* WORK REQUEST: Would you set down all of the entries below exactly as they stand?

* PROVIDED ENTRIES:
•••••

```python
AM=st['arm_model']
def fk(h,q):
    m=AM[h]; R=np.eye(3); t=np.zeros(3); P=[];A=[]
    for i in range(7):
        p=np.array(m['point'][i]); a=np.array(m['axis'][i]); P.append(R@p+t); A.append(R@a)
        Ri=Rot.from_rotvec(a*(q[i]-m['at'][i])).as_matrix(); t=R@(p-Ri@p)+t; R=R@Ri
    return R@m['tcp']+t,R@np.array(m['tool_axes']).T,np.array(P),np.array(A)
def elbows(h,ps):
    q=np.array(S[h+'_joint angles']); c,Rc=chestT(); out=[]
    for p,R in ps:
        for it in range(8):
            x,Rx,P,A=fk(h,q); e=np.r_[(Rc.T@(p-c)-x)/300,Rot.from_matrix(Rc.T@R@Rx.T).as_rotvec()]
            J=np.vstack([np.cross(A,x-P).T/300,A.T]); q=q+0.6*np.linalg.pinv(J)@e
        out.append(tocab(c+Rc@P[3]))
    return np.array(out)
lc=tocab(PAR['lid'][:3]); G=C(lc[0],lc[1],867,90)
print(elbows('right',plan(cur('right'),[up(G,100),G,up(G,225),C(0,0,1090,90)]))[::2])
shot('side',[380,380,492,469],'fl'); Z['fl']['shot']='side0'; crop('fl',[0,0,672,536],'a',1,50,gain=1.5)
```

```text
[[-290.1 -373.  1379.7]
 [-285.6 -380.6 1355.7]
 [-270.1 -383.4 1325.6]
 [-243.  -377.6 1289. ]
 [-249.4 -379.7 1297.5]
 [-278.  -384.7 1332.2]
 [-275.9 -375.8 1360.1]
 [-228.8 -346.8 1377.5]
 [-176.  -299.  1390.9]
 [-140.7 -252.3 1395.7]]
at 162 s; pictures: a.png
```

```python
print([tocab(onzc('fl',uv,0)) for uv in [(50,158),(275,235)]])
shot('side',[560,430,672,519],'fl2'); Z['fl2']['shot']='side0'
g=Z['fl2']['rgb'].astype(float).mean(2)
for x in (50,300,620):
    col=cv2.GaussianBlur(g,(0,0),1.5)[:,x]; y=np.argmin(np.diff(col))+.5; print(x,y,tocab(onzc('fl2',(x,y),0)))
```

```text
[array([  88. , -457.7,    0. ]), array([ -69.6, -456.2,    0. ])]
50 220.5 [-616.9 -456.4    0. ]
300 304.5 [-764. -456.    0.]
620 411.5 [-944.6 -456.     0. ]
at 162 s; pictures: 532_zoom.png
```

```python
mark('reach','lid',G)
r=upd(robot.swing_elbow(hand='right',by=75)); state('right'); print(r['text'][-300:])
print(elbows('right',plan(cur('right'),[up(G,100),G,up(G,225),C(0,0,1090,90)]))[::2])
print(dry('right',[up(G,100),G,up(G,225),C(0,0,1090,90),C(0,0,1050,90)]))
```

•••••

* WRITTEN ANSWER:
```python
AM=st['arm_model']
def fk(h,q):
    m=AM[h]; R=np.eye(3); t=np.zeros(3); P=[];A=[]
    for i in range(7):
        p=np.array(m['point'][i]); a=np.array(m['axis'][i]); P.append(R@p+t); A.append(R@a)
        Ri=Rot.from_rotvec(a*(q[i]-m['at'][i])).as_matrix(); t=R@(p-Ri@p)+t; R=R@Ri
    return R@m['tcp']+t,R@np.array(m['tool_axes']).T,np.array(P),np.array(A)
def elbows(h,ps):
    q=np.array(S[h+'_joint angles']); c,Rc=chestT(); out=[]
    for p,R in ps:
        for it in range(8):
            x,Rx,P,A=fk(h,q); e=np.r_[(Rc.T@(p-c)-x)/300,Rot.from_matrix(Rc.T@R@Rx.T).as_rotvec()]
            J=np.vstack([np.cross(A,x-P).T/300,A.T]); q=q+0.6*np.linalg.pinv(J)@e
        out.append(tocab(c+Rc@P[3]))
    return np.array(out)
lc=tocab(PAR['lid'][:3]); G=C(lc[0],lc[1],867,90)
print(elbows('right',plan(cur('right'),[up(G,100),G,up(G,225),C(0,0,1090,90)]))[::2])
shot('side',[380,380,492,469],'fl'); Z['fl']['shot']='side0'; crop('fl',[0,0,672,536],'a',1,50,gain=1.5)
```

```text
[[-290.1 -373.  1379.7]
 [-285.6 -380.6 1355.7]
 [-270.1 -383.4 1325.6]
 [-243.  -377.6 1289. ]
 [-249.4 -379.7 1297.5]
 [-278.  -384.7 1332.2]
 [-275.9 -375.8 1360.1]
 [-228.8 -346.8 1377.5]
 [-176.  -299.  1390.9]
 [-140.7 -252.3 1395.7]]
at 162 s; pictures: a.png
```

```python
print([tocab(onzc('fl',uv,0)) for uv in [(50,158),(275,235)]])
shot('side',[560,430,672,519],'fl2'); Z['fl2']['shot']='side0'
g=Z['fl2']['rgb'].astype(float).mean(2)
for x in (50,300,620):
    col=cv2.GaussianBlur(g,(0,0),1.5)[:,x]; y=np.argmin(np.diff(col))+.5; print(x,y,tocab(onzc('fl2',(x,y),0)))
```

```text
[array([  88. , -457.7,    0. ]), array([ -69.6, -456.2,    0. ])]
50 220.5 [-616.9 -456.4    0. ]
300 304.5 [-764. -456.    0.]
620 411.5 [-944.6 -456.     0. ]
at 162 s; pictures: 532_zoom.png
```

```python
mark('reach','lid',G)
r=upd(robot.swing_elbow(hand='right',by=75)); state('right'); print(r['text'][-300:])
print(elbows('right',plan(cur('right'),[up(G,100),G,up(G,225),C(0,0,1090,90)]))[::2])
print(dry('right',[up(G,100),G,up(G,225),C(0,0,1090,90),C(0,0,1050,90)]))
```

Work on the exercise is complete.